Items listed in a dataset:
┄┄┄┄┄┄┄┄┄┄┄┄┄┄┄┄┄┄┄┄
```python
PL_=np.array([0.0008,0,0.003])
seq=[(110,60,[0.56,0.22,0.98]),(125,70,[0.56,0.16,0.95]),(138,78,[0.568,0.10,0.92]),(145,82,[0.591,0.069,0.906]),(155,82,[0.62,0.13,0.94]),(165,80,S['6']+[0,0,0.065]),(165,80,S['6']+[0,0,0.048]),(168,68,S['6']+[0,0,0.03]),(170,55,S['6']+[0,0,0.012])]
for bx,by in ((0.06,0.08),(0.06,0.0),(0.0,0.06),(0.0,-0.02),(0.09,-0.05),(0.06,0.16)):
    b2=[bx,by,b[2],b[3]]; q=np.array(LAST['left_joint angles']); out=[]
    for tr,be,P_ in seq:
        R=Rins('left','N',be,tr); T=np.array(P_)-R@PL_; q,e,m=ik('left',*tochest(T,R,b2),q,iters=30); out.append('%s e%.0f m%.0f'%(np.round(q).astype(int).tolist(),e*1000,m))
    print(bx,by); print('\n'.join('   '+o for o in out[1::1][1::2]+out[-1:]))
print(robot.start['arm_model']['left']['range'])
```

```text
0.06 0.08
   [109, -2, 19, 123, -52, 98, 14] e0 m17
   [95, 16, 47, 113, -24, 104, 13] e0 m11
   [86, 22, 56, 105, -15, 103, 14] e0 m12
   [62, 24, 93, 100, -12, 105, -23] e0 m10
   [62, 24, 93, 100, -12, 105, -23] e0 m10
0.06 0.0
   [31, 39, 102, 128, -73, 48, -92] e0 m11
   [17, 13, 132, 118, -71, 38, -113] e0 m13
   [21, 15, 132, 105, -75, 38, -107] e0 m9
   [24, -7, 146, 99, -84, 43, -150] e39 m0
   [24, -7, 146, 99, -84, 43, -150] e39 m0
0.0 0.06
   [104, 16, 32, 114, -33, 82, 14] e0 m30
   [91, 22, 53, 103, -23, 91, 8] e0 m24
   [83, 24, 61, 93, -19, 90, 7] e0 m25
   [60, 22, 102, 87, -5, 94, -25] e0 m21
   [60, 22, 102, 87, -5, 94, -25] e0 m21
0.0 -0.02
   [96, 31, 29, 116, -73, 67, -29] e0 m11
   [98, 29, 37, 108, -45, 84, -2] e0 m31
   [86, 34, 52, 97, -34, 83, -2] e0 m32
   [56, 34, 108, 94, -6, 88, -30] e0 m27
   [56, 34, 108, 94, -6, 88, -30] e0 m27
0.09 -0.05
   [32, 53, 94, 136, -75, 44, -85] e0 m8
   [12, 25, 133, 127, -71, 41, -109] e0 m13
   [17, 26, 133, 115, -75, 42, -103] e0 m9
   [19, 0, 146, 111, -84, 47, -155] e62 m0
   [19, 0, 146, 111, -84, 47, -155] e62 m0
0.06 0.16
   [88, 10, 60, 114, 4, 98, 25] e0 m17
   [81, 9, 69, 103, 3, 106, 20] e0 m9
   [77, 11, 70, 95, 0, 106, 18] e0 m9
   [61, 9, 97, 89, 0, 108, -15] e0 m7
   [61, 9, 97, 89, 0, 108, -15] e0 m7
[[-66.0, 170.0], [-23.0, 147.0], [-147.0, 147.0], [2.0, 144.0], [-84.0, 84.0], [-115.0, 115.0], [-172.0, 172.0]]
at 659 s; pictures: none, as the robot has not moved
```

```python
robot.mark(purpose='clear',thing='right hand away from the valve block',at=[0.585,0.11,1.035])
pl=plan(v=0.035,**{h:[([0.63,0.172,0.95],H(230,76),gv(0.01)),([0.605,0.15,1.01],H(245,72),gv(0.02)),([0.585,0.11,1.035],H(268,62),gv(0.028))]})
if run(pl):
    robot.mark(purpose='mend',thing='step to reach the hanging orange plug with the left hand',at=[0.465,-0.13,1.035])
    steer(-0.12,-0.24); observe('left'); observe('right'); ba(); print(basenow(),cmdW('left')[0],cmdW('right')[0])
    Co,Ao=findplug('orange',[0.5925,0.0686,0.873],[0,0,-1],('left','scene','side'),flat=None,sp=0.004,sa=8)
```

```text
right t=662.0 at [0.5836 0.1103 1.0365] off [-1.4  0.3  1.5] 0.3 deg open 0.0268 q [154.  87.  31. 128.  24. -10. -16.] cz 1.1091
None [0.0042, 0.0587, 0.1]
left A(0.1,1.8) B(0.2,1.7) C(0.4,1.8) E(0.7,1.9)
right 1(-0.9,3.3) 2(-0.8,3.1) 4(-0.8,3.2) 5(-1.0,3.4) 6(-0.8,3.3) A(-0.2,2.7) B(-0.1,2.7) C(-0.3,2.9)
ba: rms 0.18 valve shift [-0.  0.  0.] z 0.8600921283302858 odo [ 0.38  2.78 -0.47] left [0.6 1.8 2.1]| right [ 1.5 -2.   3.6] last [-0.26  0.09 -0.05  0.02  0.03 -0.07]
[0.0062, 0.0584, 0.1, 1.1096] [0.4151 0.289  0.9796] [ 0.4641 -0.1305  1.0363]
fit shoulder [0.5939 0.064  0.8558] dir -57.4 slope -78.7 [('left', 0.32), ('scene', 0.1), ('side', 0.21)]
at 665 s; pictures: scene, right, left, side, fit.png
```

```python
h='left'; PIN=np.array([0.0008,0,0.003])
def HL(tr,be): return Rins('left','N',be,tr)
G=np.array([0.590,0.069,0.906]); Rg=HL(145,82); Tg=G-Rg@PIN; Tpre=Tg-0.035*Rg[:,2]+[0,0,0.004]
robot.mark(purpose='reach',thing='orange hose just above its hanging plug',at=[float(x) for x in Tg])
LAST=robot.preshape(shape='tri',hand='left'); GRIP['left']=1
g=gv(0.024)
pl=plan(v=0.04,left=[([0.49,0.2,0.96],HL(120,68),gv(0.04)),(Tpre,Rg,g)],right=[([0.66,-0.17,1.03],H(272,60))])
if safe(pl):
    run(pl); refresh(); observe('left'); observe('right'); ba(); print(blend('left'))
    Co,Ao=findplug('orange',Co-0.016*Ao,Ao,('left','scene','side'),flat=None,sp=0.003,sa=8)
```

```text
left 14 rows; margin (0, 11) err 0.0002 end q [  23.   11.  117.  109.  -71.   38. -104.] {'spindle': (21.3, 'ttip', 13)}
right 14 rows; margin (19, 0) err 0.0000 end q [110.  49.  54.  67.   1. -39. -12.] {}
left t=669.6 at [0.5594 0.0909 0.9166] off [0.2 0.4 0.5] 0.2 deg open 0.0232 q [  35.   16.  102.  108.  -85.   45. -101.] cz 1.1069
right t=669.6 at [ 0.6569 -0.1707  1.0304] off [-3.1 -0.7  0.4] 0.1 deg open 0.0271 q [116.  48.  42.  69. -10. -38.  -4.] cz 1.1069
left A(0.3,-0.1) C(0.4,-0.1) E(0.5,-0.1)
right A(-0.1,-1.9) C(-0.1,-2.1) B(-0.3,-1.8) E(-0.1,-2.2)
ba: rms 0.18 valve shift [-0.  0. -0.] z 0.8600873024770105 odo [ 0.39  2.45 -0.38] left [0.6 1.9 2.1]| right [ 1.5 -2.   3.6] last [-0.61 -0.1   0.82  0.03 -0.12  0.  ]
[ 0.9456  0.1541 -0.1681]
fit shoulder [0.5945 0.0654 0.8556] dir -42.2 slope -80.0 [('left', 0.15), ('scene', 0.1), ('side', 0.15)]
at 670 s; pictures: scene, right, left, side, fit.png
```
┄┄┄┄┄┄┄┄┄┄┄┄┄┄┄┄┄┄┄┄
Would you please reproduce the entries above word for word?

```python
PL_=np.array([0.0008,0,0.003])
seq=[(110,60,[0.56,0.22,0.98]),(125,70,[0.56,0.16,0.95]),(138,78,[0.568,0.10,0.92]),(145,82,[0.591,0.069,0.906]),(155,82,[0.62,0.13,0.94]),(165,80,S['6']+[0,0,0.065]),(165,80,S['6']+[0,0,0.048]),(168,68,S['6']+[0,0,0.03]),(170,55,S['6']+[0,0,0.012])]
for bx,by in ((0.06,0.08),(0.06,0.0),(0.0,0.06),(0.0,-0.02),(0.09,-0.05),(0.06,0.16)):
    b2=[bx,by,b[2],b[3]]; q=np.array(LAST['left_joint angles']); out=[]
    for tr,be,P_ in seq:
        R=Rins('left','N',be,tr); T=np.array(P_)-R@PL_; q,e,m=ik('left',*tochest(T,R,b2),q,iters=30); out.append('%s e%.0f m%.0f'%(np.round(q).astype(int).tolist(),e*1000,m))
    print(bx,by); print('\n'.join('   '+o for o in out[1::1][1::2]+out[-1:]))
print(robot.start['arm_model']['left']['range'])
```

```text
0.06 0.08
   [109, -2, 19, 123, -52, 98, 14] e0 m17
   [95, 16, 47, 113, -24, 104, 13] e0 m11
   [86, 22, 56, 105, -15, 103, 14] e0 m12
   [62, 24, 93, 100, -12, 105, -23] e0 m10
   [62, 24, 93, 100, -12, 105, -23] e0 m10
0.06 0.0
   [31, 39, 102, 128, -73, 48, -92] e0 m11
   [17, 13, 132, 118, -71, 38, -113] e0 m13
   [21, 15, 132, 105, -75, 38, -107] e0 m9
   [24, -7, 146, 99, -84, 43, -150] e39 m0
   [24, -7, 146, 99, -84, 43, -150] e39 m0
0.0 0.06
   [104, 16, 32, 114, -33, 82, 14] e0 m30
   [91, 22, 53, 103, -23, 91, 8] e0 m24
   [83, 24, 61, 93, -19, 90, 7] e0 m25
   [60, 22, 102, 87, -5, 94, -25] e0 m21
   [60, 22, 102, 87, -5, 94, -25] e0 m21
0.0 -0.02
   [96, 31, 29, 116, -73, 67, -29] e0 m11
   [98, 29, 37, 108, -45, 84, -2] e0 m31
   [86, 34, 52, 97, -34, 83, -2] e0 m32
   [56, 34, 108, 94, -6, 88, -30] e0 m27
   [56, 34, 108, 94, -6, 88, -30] e0 m27
0.09 -0.05
   [32, 53, 94, 136, -75, 44, -85] e0 m8
   [12, 25, 133, 127, -71, 41, -109] e0 m13
   [17, 26, 133, 115, -75, 42, -103] e0 m9
   [19, 0, 146, 111, -84, 47, -155] e62 m0
   [19, 0, 146, 111, -84, 47, -155] e62 m0
0.06 0.16
   [88, 10, 60, 114, 4, 98, 25] e0 m17
   [81, 9, 69, 103, 3, 106, 20] e0 m9
   [77, 11, 70, 95, 0, 106, 18] e0 m9
   [61, 9, 97, 89, 0, 108, -15] e0 m7
   [61, 9, 97, 89, 0, 108, -15] e0 m7
[[-66.0, 170.0], [-23.0, 147.0], [-147.0, 147.0], [2.0, 144.0], [-84.0, 84.0], [-115.0, 115.0], [-172.0, 172.0]]
at 659 s; pictures: none, as the robot has not moved
```

```python
robot.mark(purpose='clear',thing='right hand away from the valve block',at=[0.585,0.11,1.035])
pl=plan(v=0.035,**{h:[([0.63,0.172,0.95],H(230,76),gv(0.01)),([0.605,0.15,1.01],H(245,72),gv(0.02)),([0.585,0.11,1.035],H(268,62),gv(0.028))]})
if run(pl):
    robot.mark(purpose='mend',thing='step to reach the hanging orange plug with the left hand',at=[0.465,-0.13,1.035])
    steer(-0.12,-0.24); observe('left'); observe('right'); ba(); print(basenow(),cmdW('left')[0],cmdW('right')[0])
    Co,Ao=findplug('orange',[0.5925,0.0686,0.873],[0,0,-1],('left','scene','side'),flat=None,sp=0.004,sa=8)
```

```text
right t=662.0 at [0.5836 0.1103 1.0365] off [-1.4  0.3  1.5] 0.3 deg open 0.0268 q [154.  87.  31. 128.  24. -10. -16.] cz 1.1091
None [0.0042, 0.0587, 0.1]
left A(0.1,1.8) B(0.2,1.7) C(0.4,1.8) E(0.7,1.9)
right 1(-0.9,3.3) 2(-0.8,3.1) 4(-0.8,3.2) 5(-1.0,3.4) 6(-0.8,3.3) A(-0.2,2.7) B(-0.1,2.7) C(-0.3,2.9)
ba: rms 0.18 valve shift [-0.  0.  0.] z 0.8600921283302858 odo [ 0.38  2.78 -0.47] left [0.6 1.8 2.1]| right [ 1.5 -2.   3.6] last [-0.26  0.09 -0.05  0.02  0.03 -0.07]
[0.0062, 0.0584, 0.1, 1.1096] [0.4151 0.289  0.9796] [ 0.4641 -0.1305  1.0363]
fit shoulder [0.5939 0.064  0.8558] dir -57.4 slope -78.7 [('left', 0.32), ('scene', 0.1), ('side', 0.21)]
at 665 s; pictures: scene, right, left, side, fit.png
```

```python
h='left'; PIN=np.array([0.0008,0,0.003])
def HL(tr,be): return Rins('left','N',be,tr)
G=np.array([0.590,0.069,0.906]); Rg=HL(145,82); Tg=G-Rg@PIN; Tpre=Tg-0.035*Rg[:,2]+[0,0,0.004]
robot.mark(purpose='reach',thing='orange hose just above its hanging plug',at=[float(x) for x in Tg])
LAST=robot.preshape(shape='tri',hand='left'); GRIP['left']=1
g=gv(0.024)
pl=plan(v=0.04,left=[([0.49,0.2,0.96],HL(120,68),gv(0.04)),(Tpre,Rg,g)],right=[([0.66,-0.17,1.03],H(272,60))])
if safe(pl):
    run(pl); refresh(); observe('left'); observe('right'); ba(); print(blend('left'))
    Co,Ao=findplug('orange',Co-0.016*Ao,Ao,('left','scene','side'),flat=None,sp=0.003,sa=8)
```

```text
left 14 rows; margin (0, 11) err 0.0002 end q [  23.   11.  117.  109.  -71.   38. -104.] {'spindle': (21.3, 'ttip', 13)}
right 14 rows; margin (19, 0) err 0.0000 end q [110.  49.  54.  67.   1. -39. -12.] {}
left t=669.6 at [0.5594 0.0909 0.9166] off [0.2 0.4 0.5] 0.2 deg open 0.0232 q [  35.   16.  102.  108.  -85.   45. -101.] cz 1.1069
right t=669.6 at [ 0.6569 -0.1707  1.0304] off [-3.1 -0.7  0.4] 0.1 deg open 0.0271 q [116.  48.  42.  69. -10. -38.  -4.] cz 1.1069
left A(0.3,-0.1) C(0.4,-0.1) E(0.5,-0.1)
right A(-0.1,-1.9) C(-0.1,-2.1) B(-0.3,-1.8) E(-0.1,-2.2)
ba: rms 0.18 valve shift [-0.  0. -0.] z 0.8600873024770105 odo [ 0.39  2.45 -0.38] left [0.6 1.9 2.1]| right [ 1.5 -2.   3.6] last [-0.61 -0.1   0.82  0.03 -0.12  0.  ]
[ 0.9456  0.1541 -0.1681]
fit shoulder [0.5945 0.0654 0.8556] dir -42.2 slope -80.0 [('left', 0.15), ('scene', 0.1), ('side', 0.15)]
at 670 s; pictures: scene, right, left, side, fit.png
```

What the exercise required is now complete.